Le constat est sans appel : la crise que nous traversons a converti au numérique des populations qui en étaient jusque-là encore éloignées. En quelques semaines, la digitalisation de notre société et de notre économie a connu une accélération sans précédent. Le numérique est même désormais présenté comme une solution à la crise sanitaire et économique : il permet de conserver le lien malgré la contrainte de la distanciation physique, il rend possible le télétravail, les achats en ligne et les échanges virtuels, nécessaires pour limiter les déplacements et les contacts.
Pour autant, reconnaître son caractère désormais indispensable ne doit pas nous aveugler sur ses aspects négatifs. Car ce virage vers le tout digital n’est pas sans impact. Le premier d’entre eux est la pollution, certes invisible, mais, loin d’être virtuelle. Car le digital pollue, de manière plus sournoise que notre agriculture intensive ou que notre consommation de pétrole. Les infrastructures réseau, les écrans, l'ensemble des composants électroniques et l’énergie nécessaire qui permettent l’acheminement et la consultation des contenus digitaux consomment une quantité finie de ressources naturelles.
La consommation d’énergie du numérique est aujourd’hui en hausse de 9% par an, selon The Shift Project, en incluant l’énergie de fabrication et d’utilisation des équipements. La part du numérique dans les émissions de gaz à effet de serre a augmenté de moitié depuis 2013, passant de 2,5% à 3,7% du total des émissions mondiales. Et tout ça, avant le confinement. De la même façon, fin 2019, une étude du cabinet GreenIT montrait que la contribution du numérique à l’empreinte globale de l’humanité était loin d’être négligeable : le secteur contribue à 4,2% de la consommation d’énergie primaire et à 5,5% de sa consommation d’électricité. On est loin du temps où on nous expliquait que le digital allait sauver la planète en réduisant la déforestation.
Tout n'est pas recyclable
En tant que consommateurs, nous sommes au cœur de ce cercle vicieux. L'obsolescence programmée de nos smartphones, smart TV ou consoles de jeu nous entraîne dans une consommation déconnectée de nos besoins, vers un toujours plus de tout, sans limites. Or notre monde a ses limites. Nos ressources ne sont pas infinies. Et tout n'est malheureusement pas recyclable. Comment pouvons-nous agir, concrètement, pour que notre consommation digitale soit moins polluante, alors même que l’utilisation de toutes ces interfaces devient vitale ? C’est une question qui sera clé pour les années qui viennent. Et elle concerne l’ensemble de notre société.
Mais notre penchant à vouloir disposer des dernières innovations n'est pas le simple fait de notre égoïsme ou de notre inconscience.
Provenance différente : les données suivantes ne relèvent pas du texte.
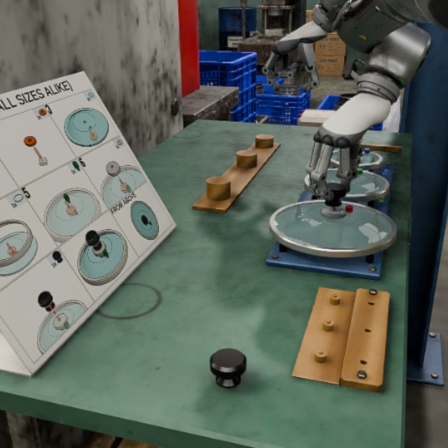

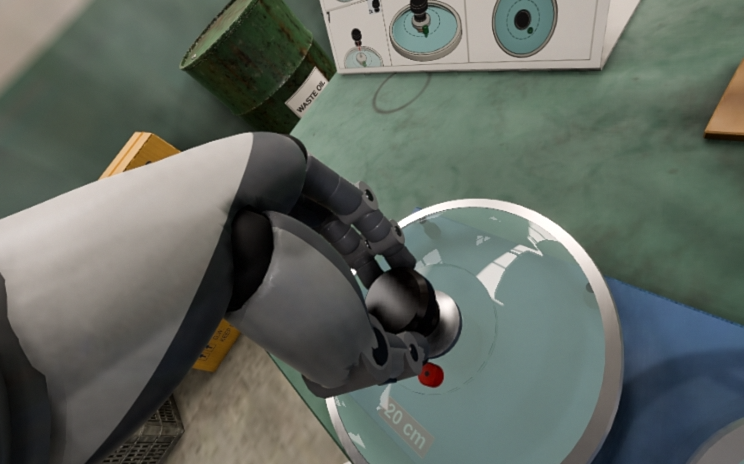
Il est aussi mobilisé par une addiction numérique que certain qualifie même de «pollution mentale» : pour retenir notre attention, certains sites, réseaux sociaux ou applications que nous consultons quotidiennement n'hésitent pas à déployer de multiples stratégies nocives pour capter notre temps disponible. Commençons par prendre conscience de cette pollution. Agissons ensuite sur nos comportements : modération, prévention, attention… Autant d’inflexions que nous devons maintenant faire, en les considérant comme des opportunités de croissance positive et non comme des restrictions frustrantes.
Avec cette prise de conscience, une nouvelle économie issue du numérique peut enfin voir le jour, 20 ans après sa création. Car, plus que jamais, le digital peut - et doit - devenir le socle d’une nouvelle économie. À nous tous d’être les co-créateurs de ce nouveau modèle. Un modèle plus soucieux du bien commun, porteur d’usages qui devront être responsables, répondant à des enjeux financiers mais aussi sociaux et environnementaux. Bref, une nouvelle économie qui refond son modèle à l’âge adulte, pour montrer la voie d’un avenir durable qui nous rassemble.